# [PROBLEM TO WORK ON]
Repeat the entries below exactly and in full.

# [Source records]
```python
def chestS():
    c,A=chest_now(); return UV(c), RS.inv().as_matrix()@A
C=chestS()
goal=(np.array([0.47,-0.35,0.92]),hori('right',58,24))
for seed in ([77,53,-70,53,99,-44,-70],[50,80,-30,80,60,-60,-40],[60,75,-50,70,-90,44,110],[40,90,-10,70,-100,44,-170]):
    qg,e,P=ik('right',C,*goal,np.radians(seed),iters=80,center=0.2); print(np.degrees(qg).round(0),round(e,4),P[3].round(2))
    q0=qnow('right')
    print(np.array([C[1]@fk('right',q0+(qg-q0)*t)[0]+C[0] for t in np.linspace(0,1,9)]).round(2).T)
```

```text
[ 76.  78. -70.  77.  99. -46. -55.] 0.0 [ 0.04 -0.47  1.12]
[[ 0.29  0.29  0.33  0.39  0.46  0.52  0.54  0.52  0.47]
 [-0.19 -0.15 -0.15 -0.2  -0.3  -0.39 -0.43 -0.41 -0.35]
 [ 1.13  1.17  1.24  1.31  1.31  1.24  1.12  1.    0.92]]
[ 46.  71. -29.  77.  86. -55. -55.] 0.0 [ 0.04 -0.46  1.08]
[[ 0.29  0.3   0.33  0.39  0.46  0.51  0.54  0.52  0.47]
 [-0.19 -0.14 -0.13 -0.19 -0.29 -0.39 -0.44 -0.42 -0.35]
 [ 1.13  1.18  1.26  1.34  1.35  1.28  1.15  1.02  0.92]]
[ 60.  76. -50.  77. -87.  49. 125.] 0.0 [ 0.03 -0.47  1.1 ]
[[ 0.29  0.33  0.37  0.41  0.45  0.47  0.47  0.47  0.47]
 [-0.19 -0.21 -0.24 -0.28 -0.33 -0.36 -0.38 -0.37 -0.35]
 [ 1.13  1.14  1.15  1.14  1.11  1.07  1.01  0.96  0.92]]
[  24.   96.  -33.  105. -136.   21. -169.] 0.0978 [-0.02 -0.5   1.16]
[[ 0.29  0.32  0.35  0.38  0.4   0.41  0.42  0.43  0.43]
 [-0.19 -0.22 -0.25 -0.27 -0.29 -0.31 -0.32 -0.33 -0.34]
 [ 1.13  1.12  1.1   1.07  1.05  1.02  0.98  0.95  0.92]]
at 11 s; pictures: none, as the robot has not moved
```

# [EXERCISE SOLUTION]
```python
def chestS():
    c,A=chest_now(); return UV(c), RS.inv().as_matrix()@A
C=chestS()
goal=(np.array([0.47,-0.35,0.92]),hori('right',58,24))
for seed in ([77,53,-70,53,99,-44,-70],[50,80,-30,80,60,-60,-40],[60,75,-50,70,-90,44,110],[40,90,-10,70,-100,44,-170]):
    qg,e,P=ik('right',C,*goal,np.radians(seed),iters=80,center=0.2); print(np.degrees(qg).round(0),round(e,4),P[3].round(2))
    q0=qnow('right')
    print(np.array([C[1]@fk('right',q0+(qg-q0)*t)[0]+C[0] for t in np.linspace(0,1,9)]).round(2).T)
```

```text
[ 76.  78. -70.  77.  99. -46. -55.] 0.0 [ 0.04 -0.47  1.12]
[[ 0.29  0.29  0.33  0.39  0.46  0.52  0.54  0.52  0.47]
 [-0.19 -0.15 -0.15 -0.2  -0.3  -0.39 -0.43 -0.41 -0.35]
 [ 1.13  1.17  1.24  1.31  1.31  1.24  1.12  1.    0.92]]
[ 46.  71. -29.  77.  86. -55. -55.] 0.0 [ 0.04 -0.46  1.08]
[[ 0.29  0.3   0.33  0.39  0.46  0.51  0.54  0.52  0.47]
 [-0.19 -0.14 -0.13 -0.19 -0.29 -0.39 -0.44 -0.42 -0.35]
 [ 1.13  1.18  1.26  1.34  1.35  1.28  1.15  1.02  0.92]]
[ 60.  76. -50.  77. -87.  49. 125.] 0.0 [ 0.03 -0.47  1.1 ]
[[ 0.29  0.33  0.37  0.41  0.45  0.47  0.47  0.47  0.47]
 [-0.19 -0.21 -0.24 -0.28 -0.33 -0.36 -0.38 -0.37 -0.35]
 [ 1.13  1.14  1.15  1.14  1.11  1.07  1.01  0.96  0.92]]
[  24.   96.  -33.  105. -136.   21. -169.] 0.0978 [-0.02 -0.5   1.16]
[[ 0.29  0.32  0.35  0.38  0.4   0.41  0.42  0.43  0.43]
 [-0.19 -0.22 -0.25 -0.27 -0.29 -0.31 -0.32 -0.33 -0.34]
 [ 1.13  1.12  1.1   1.07  1.05  1.02  0.98  0.95  0.92]]
at 11 s; pictures: none, as the robot has not moved
```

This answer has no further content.